After the show she continues to run 40 TC/20 ND twice a week and has retained most of the lean mass, is still hard and vascular at about 10% body fat and not even working at it. No further virilization and labs are perfect. HDL in the 60’s.

She could probably stay on that base for years without issue. We know from the trans lit that 150 mg/wk of TC in FTM has no long term life threatening sides. It really depends on genetics (what level of virilization you end up with) and what you’re will to accept to stay lean, strong and muscular. She’s happy now being able to hold what she’s gained vs blowing up and deflating over and over.

I have another female client on a pellet with an AI, a breast cancer survivor age 57. Her total T is 800 ng/dl 4 weeks after a pellet. Been on T for over a year. A little deeper voice, that’s it. iDXA data shows a 10 lb increase in lean mass and 10 loss of body fat. She’s about 11%. Hard as nails, looks and feels great. Has the body of a 24 yr old figure competitor. Labs are perfect.

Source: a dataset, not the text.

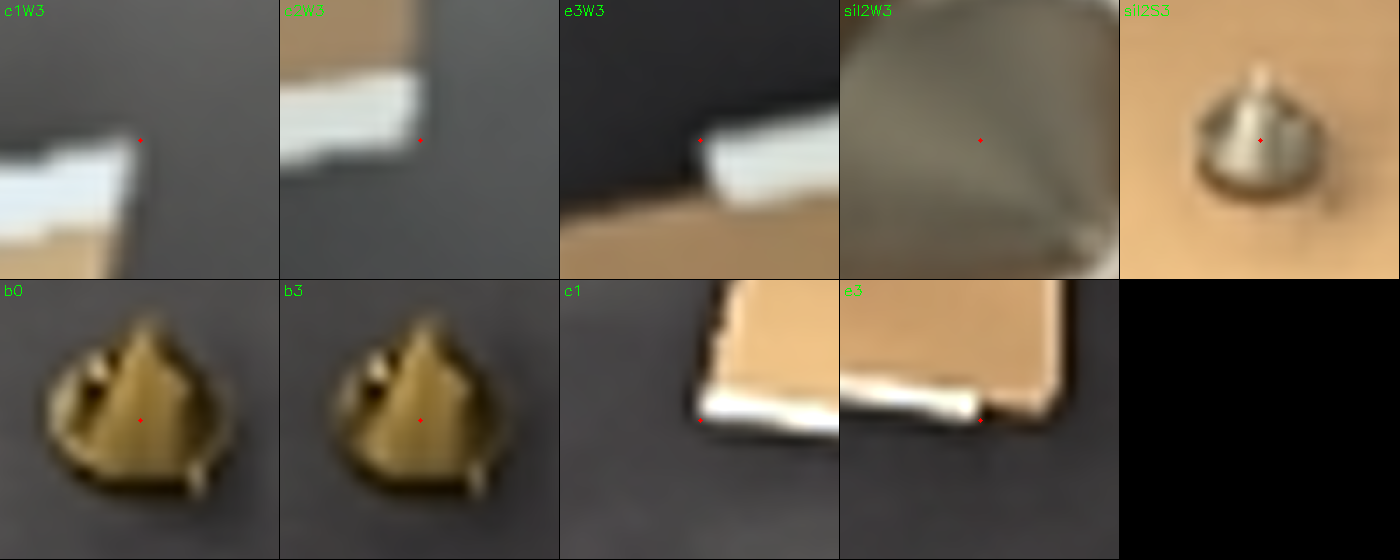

With guys the virilization isn’t an issue, it’s really about health. As I’ve said before, nothing good comes from taking enough shit to look like a genetically altered farm animal and you have to figure out why you’re doing what you’re doing, set realistic expectations and be smart about it if you want to stay in the game for years not months, and still look good and be healthy in your 60’s+.
 
testboner

testboner

VIP Member
Oct 10, 2010
749
715
Tren is the most androgenic steroid. testosterone is the most anabolic steroid.

no other steroid build more muscle than testosterone.

anabolic activity is what grows muscle the best, not androgenic. that’s why tren doesn’t build good quality muscle like testosterone does
Ment, winny, tren, var, drol and numerous others technically have a higher anabolic rating than the 100/100 ratio of straight test.
 
BackAtIt

BackAtIt

MuscleHead
Oct 3, 2016
2,089
615
so if test builds the most muscle why not take more of it to capitalize on the muscle building affects? I know more isn’t always better, the sides increase but you see where I’m going with this. Maybe I’m just over thinking things here.

Years ago on some of the older boards, this line of thought was prevalent....I remember the one rebuttal that was tossed around in the "meeting of the minds" circles when they would argue about this....The rebuttal was the notion that if one could take ANY substance that would build muscle without any hindrance, it wouldn't fly...

If u think about it, if there were NO LIMITS to muscle gain, I don't see how our bodies would be able to handle the load and/or extra blood supply mechanisms, etc?....I'm thinking the body will at some point NOT continue to grow (equilibrium/homeostasis)?....What's your take?....


P.S. Didn't mean to crash the thread...

.
 
C

C T J

Crossfit VIP
Jan 24, 2013
2,441
705
I've only ran higher test cycles mostly to avoid tren sides.
 
Wallyd

Wallyd

VIP Member
Dec 10, 2013
645
299
I've only ran higher test cycles mostly to avoid tren sides.
This was always the rule of thumb with all compounds. Then out of nowhere huys are running their tren higher & now everything is higher than their test.